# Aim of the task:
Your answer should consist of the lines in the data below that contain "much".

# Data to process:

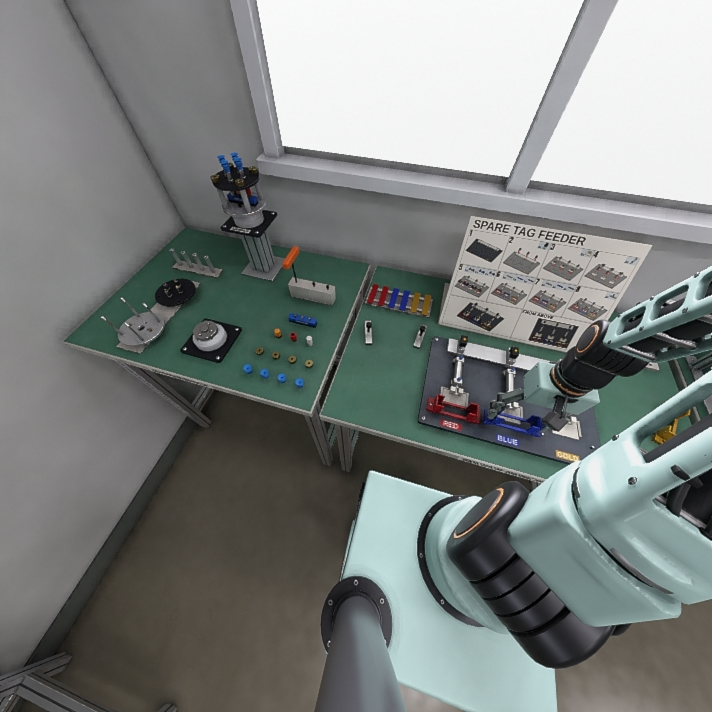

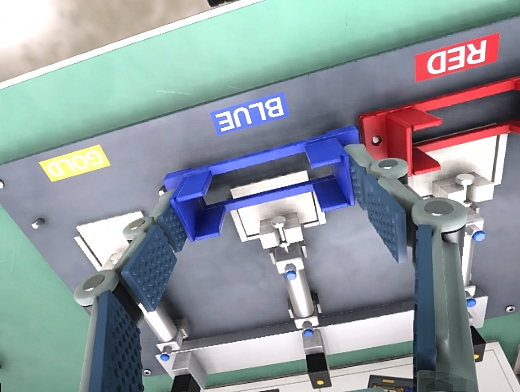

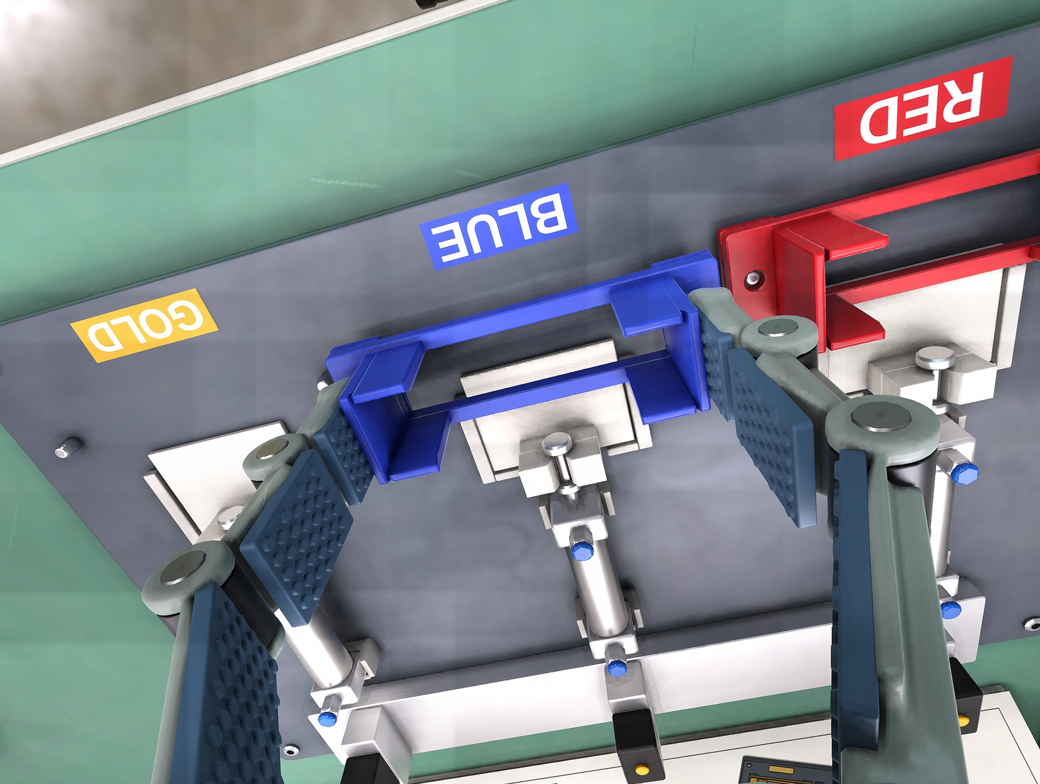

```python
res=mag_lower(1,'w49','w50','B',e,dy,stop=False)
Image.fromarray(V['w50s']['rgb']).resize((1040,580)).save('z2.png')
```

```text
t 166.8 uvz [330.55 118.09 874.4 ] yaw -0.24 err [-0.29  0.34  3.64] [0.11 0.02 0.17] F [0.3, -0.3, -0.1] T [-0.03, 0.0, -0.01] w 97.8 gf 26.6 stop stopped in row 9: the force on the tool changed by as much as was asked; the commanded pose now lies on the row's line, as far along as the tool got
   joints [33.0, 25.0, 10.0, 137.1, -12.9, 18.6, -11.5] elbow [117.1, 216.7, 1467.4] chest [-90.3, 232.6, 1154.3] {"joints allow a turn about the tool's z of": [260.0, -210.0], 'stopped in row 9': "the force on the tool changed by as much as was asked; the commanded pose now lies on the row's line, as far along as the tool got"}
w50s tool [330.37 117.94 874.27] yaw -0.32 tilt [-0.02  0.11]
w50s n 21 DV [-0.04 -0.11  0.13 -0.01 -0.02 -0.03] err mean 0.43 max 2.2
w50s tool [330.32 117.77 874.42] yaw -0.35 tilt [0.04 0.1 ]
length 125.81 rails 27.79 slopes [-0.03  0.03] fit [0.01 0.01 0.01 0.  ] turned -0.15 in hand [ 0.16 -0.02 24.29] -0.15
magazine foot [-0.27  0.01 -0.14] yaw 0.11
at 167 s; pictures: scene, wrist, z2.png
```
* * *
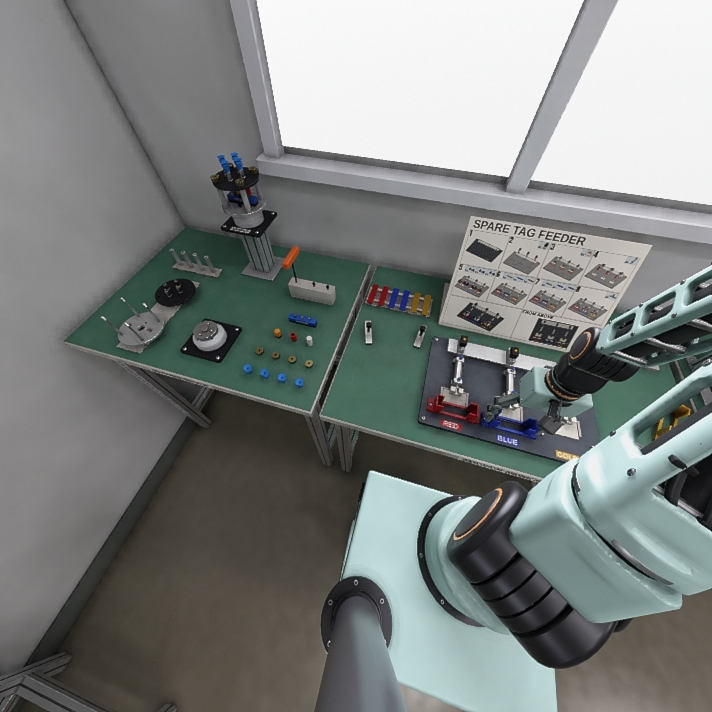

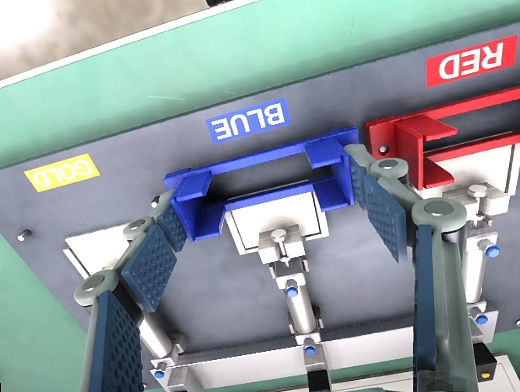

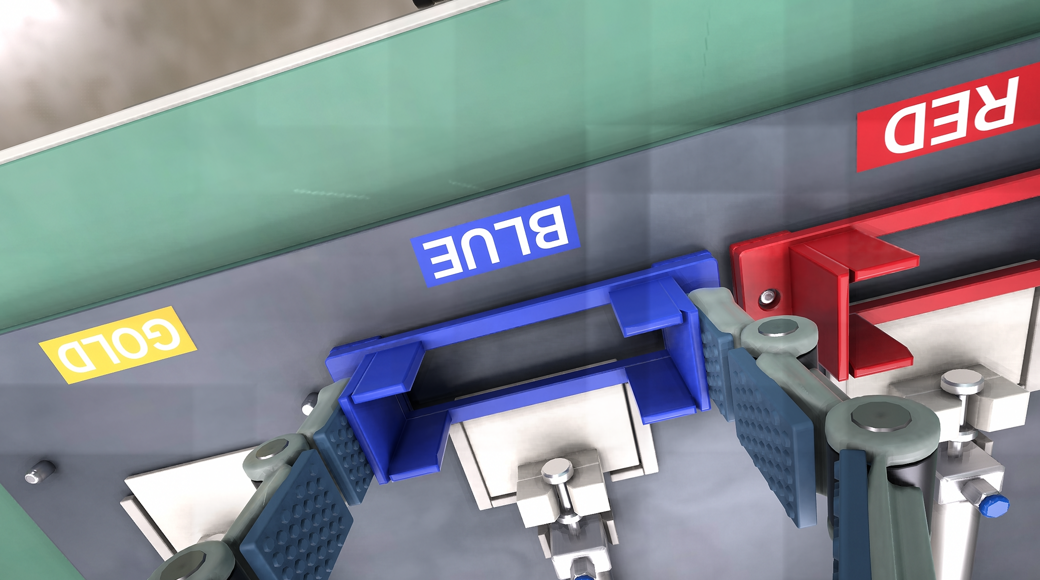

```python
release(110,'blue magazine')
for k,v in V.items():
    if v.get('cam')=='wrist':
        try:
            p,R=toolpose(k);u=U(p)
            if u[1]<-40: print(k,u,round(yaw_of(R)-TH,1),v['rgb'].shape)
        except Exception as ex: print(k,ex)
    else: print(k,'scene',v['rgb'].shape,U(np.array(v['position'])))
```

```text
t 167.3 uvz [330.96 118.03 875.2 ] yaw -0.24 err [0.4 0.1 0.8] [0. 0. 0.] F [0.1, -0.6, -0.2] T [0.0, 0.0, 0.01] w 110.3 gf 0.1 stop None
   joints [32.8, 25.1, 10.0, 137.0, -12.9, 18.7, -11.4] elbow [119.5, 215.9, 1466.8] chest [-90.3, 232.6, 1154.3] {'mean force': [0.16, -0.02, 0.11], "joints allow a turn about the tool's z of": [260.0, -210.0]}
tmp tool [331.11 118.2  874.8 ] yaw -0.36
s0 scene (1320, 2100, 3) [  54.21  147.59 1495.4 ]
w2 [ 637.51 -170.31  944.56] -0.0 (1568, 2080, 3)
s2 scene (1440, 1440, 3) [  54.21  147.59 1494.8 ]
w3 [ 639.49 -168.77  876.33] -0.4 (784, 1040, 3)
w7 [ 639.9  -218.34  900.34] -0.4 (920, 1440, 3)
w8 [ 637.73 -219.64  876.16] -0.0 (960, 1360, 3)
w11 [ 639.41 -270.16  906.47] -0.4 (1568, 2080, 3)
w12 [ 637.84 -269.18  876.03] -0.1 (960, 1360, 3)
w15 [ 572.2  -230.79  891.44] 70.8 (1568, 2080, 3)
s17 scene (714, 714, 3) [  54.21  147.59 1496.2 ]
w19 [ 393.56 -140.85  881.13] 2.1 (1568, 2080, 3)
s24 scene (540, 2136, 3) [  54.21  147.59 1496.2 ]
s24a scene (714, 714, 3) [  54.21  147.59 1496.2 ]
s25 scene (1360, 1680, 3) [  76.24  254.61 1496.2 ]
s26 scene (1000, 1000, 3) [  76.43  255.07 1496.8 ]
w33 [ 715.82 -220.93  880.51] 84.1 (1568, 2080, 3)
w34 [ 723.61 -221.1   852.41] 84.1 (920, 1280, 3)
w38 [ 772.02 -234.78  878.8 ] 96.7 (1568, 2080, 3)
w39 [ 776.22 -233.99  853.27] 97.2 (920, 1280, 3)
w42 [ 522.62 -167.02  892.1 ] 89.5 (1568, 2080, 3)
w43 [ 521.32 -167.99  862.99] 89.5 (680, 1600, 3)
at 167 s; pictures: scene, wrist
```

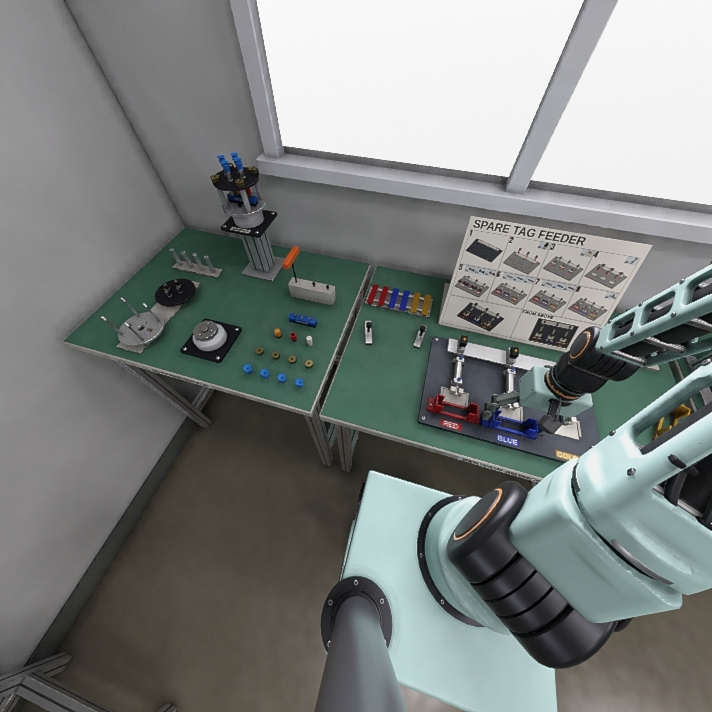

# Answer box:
t 166.8 uvz [330.55 118.09 874.4 ] yaw -0.24 err [-0.29  0.34  3.64] [0.11 0.02 0.17] F [0.3, -0.3, -0.1] T [-0.03, 0.0, -0.01] w 97.8 gf 26.6 stop stopped in row 9: the force on the tool changed by as much as was asked; the commanded pose now lies on the row's line, as far along as the tool got
   joints [33.0, 25.0, 10.0, 137.1, -12.9, 18.6, -11.5] elbow [117.1, 216.7, 1467.4] chest [-90.3, 232.6, 1154.3] {"joints allow a turn about the tool's z of": [260.0, -210.0], 'stopped in row 9': "the force on the tool changed by as much as was asked; the commanded pose now lies on the row's line, as far along as the tool got"}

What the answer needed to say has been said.